The Love Songs of W.E.B. Du Bois

Synopsis: Is this the story of a person or a place? This is a family history, centered on Ailey Garfield, the youngest daughter of a middle class Black family. Her mother’s family has deep roots in Chicasetta Georgia, and Ailey returns every summer to escape the northern city in which they live. This ambitious novel covers at least 200 years of family history, tying in multiple threads of the family history from slave, to slave holder, to Native American, to good old white trash.
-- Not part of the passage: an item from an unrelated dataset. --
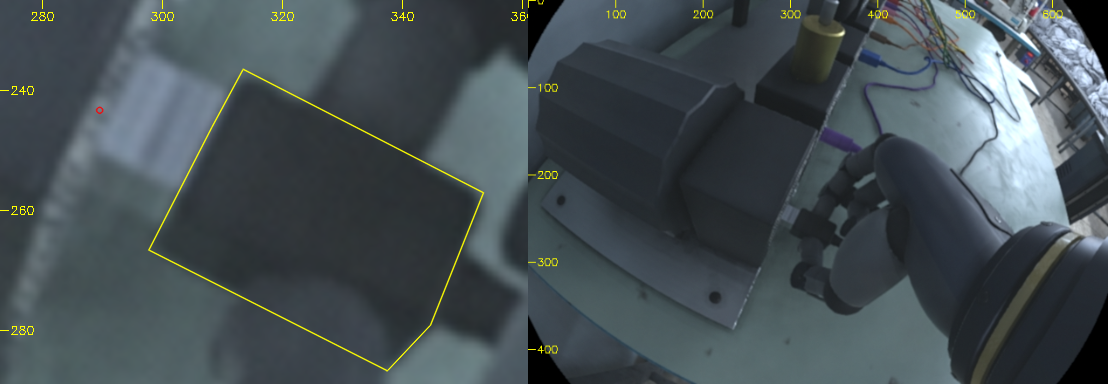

Review: Wow! There are a lot of highs and lows in this ambitious novel. As you might expect, any story that dwells even partly in the world of slavery and bondage is going to have more than it’s share of horror and grief. The time traveling nature of this book takes us back and forth between early branches of the family tree of slaves, native Americans displaced by the plantation owners, and everything from root to twig! Ailey develops an interest in history, and begins to research the family tree. There were many great characters, especially Uncle Root, Belle, and Ailey herself. However, be aware, it’s a long book, 816 pages to be precise. I don’t generally shy away from something because of it’s length, but my chief criticism here is that this family tree really needed some pruning and editing. A LOT of pruning, I would say. I think it could have been even more compelling if more concise.

Rating: 4/5

Recipe: There were a lot of references to food and eating in this book. In fact, at one point I even wondered if the author was developing a story line that Ailey had an eating disorder, because she was always proclaiming how hungry she was and discussing the food she was planning to devour. There are so many good southern inspired recipes, but pecan pie was my choice. One of my favorites!

Chocolate Pecan Pie

4 oz German Sweet chocolate

1 prepared pie crust (you can make your own, but I like a few shortcuts)

2 tablespoons butter

3 eggs, slightly beaten

1/3 cup sugar

1 cup Karo light or dark corn syrup

1 teaspoon vanilla

3 tablespoons bourbon, optional

1 1/2 cup pecan halves

1) Heat oven to 350 degrees

2) Line 9 inch pie plate with pie crust

3) microwave chocolate and butter together until melted

4) Brush bottom of pie crust with small amount of the egg

5) Stir sugar, corn syrup, eggs and vanilla into chocolate mixture until well blended

6) Add bourbon if desired

7) Stir in pecans

8) Pour into pie crust

9) Bake about 50 minutes or until knife inserted 2 inches from edge comes out clean.